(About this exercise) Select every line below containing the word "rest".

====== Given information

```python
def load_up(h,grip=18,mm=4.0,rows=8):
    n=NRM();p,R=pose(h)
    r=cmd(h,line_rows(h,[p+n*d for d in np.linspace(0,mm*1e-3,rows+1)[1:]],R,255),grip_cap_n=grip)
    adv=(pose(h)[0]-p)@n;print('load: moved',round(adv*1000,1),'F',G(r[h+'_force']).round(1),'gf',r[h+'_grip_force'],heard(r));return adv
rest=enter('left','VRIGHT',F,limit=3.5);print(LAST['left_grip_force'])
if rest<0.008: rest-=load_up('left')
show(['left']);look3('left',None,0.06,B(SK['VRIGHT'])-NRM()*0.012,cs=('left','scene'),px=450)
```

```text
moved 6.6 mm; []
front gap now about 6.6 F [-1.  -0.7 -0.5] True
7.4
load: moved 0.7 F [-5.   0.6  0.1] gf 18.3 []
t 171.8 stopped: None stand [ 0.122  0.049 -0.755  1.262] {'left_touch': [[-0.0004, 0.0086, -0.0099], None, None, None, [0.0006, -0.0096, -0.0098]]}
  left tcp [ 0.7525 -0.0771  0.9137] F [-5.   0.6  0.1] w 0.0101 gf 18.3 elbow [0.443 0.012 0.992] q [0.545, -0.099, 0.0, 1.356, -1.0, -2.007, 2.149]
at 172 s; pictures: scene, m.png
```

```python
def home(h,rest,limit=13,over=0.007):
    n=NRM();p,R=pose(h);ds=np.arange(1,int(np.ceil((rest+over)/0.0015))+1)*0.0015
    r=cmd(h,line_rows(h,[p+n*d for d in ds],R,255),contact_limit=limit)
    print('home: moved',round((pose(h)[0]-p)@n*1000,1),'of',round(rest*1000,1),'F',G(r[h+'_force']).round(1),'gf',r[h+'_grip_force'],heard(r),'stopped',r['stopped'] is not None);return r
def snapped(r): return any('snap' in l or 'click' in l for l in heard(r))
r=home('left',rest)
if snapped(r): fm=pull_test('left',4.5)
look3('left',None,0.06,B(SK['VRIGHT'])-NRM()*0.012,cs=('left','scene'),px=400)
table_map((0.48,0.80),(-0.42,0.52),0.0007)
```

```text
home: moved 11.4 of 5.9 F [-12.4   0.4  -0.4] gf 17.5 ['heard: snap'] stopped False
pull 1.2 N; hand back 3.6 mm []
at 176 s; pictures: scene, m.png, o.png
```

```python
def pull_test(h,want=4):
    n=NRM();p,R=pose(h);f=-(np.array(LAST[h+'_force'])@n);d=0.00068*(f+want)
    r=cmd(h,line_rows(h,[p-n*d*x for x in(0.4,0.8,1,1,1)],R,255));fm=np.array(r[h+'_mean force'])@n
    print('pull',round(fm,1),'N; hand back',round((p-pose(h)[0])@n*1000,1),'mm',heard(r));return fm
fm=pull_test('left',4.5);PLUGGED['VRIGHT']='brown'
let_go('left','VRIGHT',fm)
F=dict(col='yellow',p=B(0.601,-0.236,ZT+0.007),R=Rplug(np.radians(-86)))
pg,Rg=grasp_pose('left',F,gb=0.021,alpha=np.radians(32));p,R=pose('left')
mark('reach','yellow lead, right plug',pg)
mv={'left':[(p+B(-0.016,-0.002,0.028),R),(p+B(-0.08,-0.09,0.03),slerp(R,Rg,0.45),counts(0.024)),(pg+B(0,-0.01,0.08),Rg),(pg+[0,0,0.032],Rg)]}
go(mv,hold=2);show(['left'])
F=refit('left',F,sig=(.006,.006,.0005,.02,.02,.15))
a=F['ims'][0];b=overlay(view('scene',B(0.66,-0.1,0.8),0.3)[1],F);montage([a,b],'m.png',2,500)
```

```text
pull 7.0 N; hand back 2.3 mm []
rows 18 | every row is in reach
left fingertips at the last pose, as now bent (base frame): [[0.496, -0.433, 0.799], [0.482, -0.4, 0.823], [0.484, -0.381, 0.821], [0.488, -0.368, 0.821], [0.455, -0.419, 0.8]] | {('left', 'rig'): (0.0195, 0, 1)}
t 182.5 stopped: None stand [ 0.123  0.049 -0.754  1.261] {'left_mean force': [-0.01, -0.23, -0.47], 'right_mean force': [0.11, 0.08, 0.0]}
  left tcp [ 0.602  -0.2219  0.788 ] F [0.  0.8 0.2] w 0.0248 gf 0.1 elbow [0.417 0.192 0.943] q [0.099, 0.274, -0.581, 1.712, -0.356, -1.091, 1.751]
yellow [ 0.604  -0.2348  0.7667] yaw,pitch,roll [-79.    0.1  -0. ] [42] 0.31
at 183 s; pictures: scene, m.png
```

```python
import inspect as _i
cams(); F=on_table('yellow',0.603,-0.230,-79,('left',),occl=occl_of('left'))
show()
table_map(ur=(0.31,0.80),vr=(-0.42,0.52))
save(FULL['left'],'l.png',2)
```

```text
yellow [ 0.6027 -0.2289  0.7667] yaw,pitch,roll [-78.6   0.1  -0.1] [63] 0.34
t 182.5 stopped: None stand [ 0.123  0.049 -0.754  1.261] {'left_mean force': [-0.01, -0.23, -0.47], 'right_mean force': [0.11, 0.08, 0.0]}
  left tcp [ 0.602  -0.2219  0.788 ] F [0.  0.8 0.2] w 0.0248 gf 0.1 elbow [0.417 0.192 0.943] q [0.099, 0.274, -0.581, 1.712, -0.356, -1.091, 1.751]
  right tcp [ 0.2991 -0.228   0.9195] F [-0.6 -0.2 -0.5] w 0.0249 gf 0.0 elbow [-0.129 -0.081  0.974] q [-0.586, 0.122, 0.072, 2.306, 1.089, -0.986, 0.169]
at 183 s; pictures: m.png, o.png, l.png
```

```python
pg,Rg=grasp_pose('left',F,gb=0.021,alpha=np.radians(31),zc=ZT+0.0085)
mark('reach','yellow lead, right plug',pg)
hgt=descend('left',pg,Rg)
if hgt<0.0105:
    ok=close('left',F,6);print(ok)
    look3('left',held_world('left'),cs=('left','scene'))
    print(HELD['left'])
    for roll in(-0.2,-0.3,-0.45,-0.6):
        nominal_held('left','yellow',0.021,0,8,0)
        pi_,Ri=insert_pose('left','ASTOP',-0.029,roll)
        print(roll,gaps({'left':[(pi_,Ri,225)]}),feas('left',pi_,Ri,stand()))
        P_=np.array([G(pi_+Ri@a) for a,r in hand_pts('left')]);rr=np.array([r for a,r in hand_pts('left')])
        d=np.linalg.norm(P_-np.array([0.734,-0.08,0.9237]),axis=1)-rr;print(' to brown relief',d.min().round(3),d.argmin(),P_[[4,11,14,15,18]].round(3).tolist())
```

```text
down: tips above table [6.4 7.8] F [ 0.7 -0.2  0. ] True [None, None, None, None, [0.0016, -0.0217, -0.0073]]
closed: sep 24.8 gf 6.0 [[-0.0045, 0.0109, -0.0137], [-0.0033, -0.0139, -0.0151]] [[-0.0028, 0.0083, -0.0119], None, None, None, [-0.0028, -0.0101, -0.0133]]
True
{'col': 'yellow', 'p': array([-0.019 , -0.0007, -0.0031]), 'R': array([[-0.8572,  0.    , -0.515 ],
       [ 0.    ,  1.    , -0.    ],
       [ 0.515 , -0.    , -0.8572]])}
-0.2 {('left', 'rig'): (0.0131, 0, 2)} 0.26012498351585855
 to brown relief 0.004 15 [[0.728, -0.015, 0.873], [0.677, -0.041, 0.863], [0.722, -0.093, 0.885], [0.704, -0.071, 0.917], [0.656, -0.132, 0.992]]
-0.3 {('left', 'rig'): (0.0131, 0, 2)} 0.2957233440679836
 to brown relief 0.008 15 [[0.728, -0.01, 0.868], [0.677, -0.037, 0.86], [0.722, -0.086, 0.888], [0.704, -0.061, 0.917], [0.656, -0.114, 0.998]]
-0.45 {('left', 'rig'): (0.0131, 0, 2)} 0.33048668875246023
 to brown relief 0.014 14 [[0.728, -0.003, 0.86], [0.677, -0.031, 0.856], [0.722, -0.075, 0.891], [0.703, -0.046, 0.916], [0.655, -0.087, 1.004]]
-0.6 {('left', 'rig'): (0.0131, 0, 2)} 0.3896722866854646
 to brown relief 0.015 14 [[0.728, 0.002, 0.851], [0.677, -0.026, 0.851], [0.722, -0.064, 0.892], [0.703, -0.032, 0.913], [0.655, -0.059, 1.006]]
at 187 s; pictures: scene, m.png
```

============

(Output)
rest=enter('left','VRIGHT',F,limit=3.5);print(LAST['left_grip_force'])
if rest<0.008: rest-=load_up('left')
def home(h,rest,limit=13,over=0.007):
    n=NRM();p,R=pose(h);ds=np.arange(1,int(np.ceil((rest+over)/0.0015))+1)*0.0015
    print('home: moved',round((pose(h)[0]-p)@n*1000,1),'of',round(rest*1000,1),'F',G(r[h+'_force']).round(1),'gf',r[h+'_grip_force'],heard(r),'stopped',r['stopped'] is not None);return r
r=home('left',rest)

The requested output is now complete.